The album received generally positive reviews from music critics. At Metacritic, which assigns a normalized rating out of 100 to reviews from mainstream critics, the album received an average score of 78, based on 11 reviews, which indicates "generally favorable reviews". The track "Sorrowing Man" was used as the opening theme song of the Thandiwe Newton series Rogue during its second season, and was also used in the One Tree Hill ninth-season episode, "A Rush of Blood to the Head".
Album cover art work inspired by the 1976 film Futureworld. In the film once the cast enters the simulation the art work hanging on the wall at the 27:53 time stamp can be seen however not identical to the album cover the inspiration is revealed.

Professional ratings
Aggregate scores
| Source | Rating |
| Metacritic | 78/100 |
Review scores
| Source | Rating |
| AbsolutePunk | 86% |
| AllMusic | Star |
| Blare | Star Half star |
| Rock Sound | 8/10 |
| Spin | 7/10 |

==Promotion and release==
Green began performing the songs "O' Sister" and "Silver and Gold" live on his Canadian tour in September 2009, while most of the album was already written, although it was not recorded until January 2011. Although "O' Sister" had been confirmed by Green to be the first single, "Fragile Bird" was released instead, on April 5, 2011. The music video of "Fragile Bird" was premiered on Dallas' YouTube channel on May 26, 2011. On February 23, 2011, Green revealed the album's name as Little Hell.

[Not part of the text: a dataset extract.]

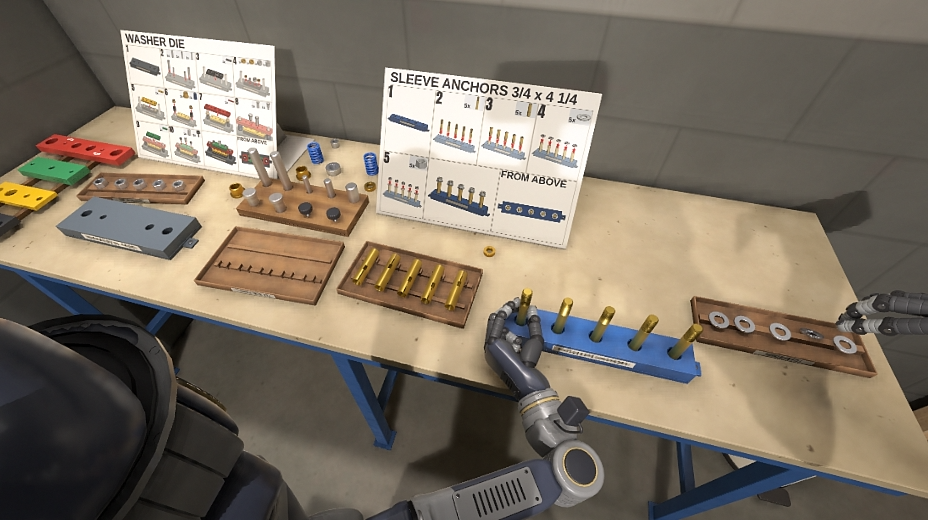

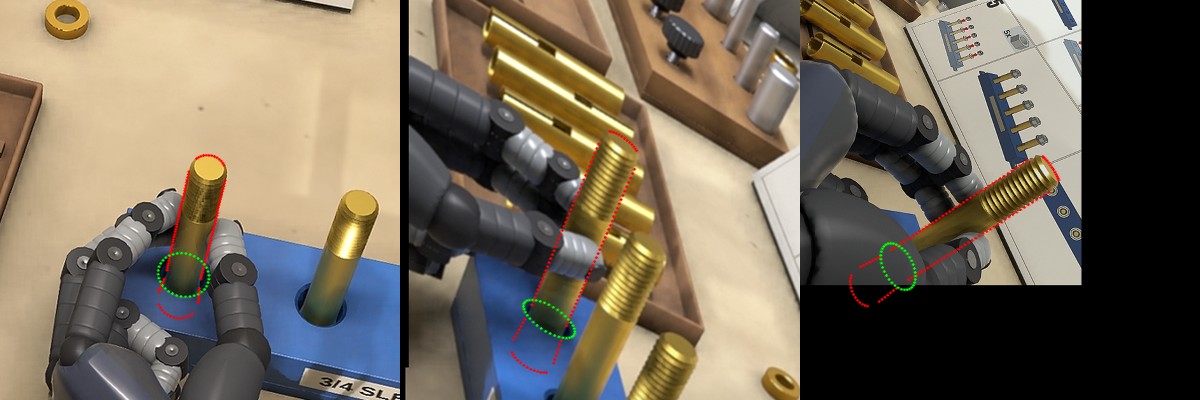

On March 23, 2011, Green revealed the album's track listing and release date on his MySpace blog. On May 31, 2011, a week before the release, the album was streamed for free through the websites of MTV and MuchMusic for Canadian residents. The album debuted at number 1 on the Canadian Albums Chart, selling over 20,000 copies in its first week, and at number 28 on the US Billboard 200.

==Track listing==

| No. | Title | Length |
|---|---|---|
| 1. | "We Found Each Other in the Dark" | 4:22 |
| 2. | "Natural Disaster" | 3:50 |
| 3. | "The Grand Optimist" | 4:05 |
| 4. | "Little Hell" | 4:43 |
| 5. | "Fragile Bird" | 4:17 |
| 6. | "Northern Wind" | 4:16 |
| 7. | "O' Sister" | 4:16 |
| 8. | "Weightless" | 3:32 |
| 9. | "Sorrowing Man" | 4:32 |
| 10. | "Silver and Gold" | 4:40 |
| 11. | "Hope for Now" | 4:57 |

iTunes bonus tracks
| No. | Title | Length |
|---|---|---|
| 12. | "Weightless" (Demo) | 2:11 |
| 13. | "O' Sister" (Live) | 4:05 |
| 14. | "At the Bird's Foot" (Vocal) | 4:15 |

==Personnel==
===City and Colour===
- Dallas Green – vocals, guitar, piano
- Daniel Romano – guitars, bass guitar, harmonies, pedal steel, organ, piano
- Dylan Green – drums, percussion
- Scott Remila – bass guitar, harmonies

===Additional musicians===
- Nick Skalkos – drums on "Fragile Bird" and "Weightless"
- Misha Bower – harmonies on "Weightless"
- Anna Jarvis – cello on "Northern Wind" and "Silver and Gold"

==Charts==

===Weekly charts===

| Chart (2011) | Peak position |
|---|---|
| Australian Albums (ARIA) | 2 |
| Canadian Albums (Billboard) | 1 |
| Scottish Albums (OCC) | 45 |
| UK Albums (OCC) | 47 |
| US Billboard 200 | 28 |
| US Top Alternative Albums (Billboard) | 9 |
| US Independent Albums (Billboard) | 7 |
| US Top Rock Albums (Billboard) | 11 |

===Year-end charts===

| Chart (2011) | Position |
|---|---|
| Canadian Albums (Billboard) | 40 |

==Certifications==

| Region | Certification | Certified units/sales |
| Australia (ARIA) | Gold | 35,000^{^} |
| Canada (Music Canada) | 2× Platinum | 160,000^{‡} |
^{^} Shipments figures based on certification alone. ^{‡} Sales+streaming figures based on certification alone.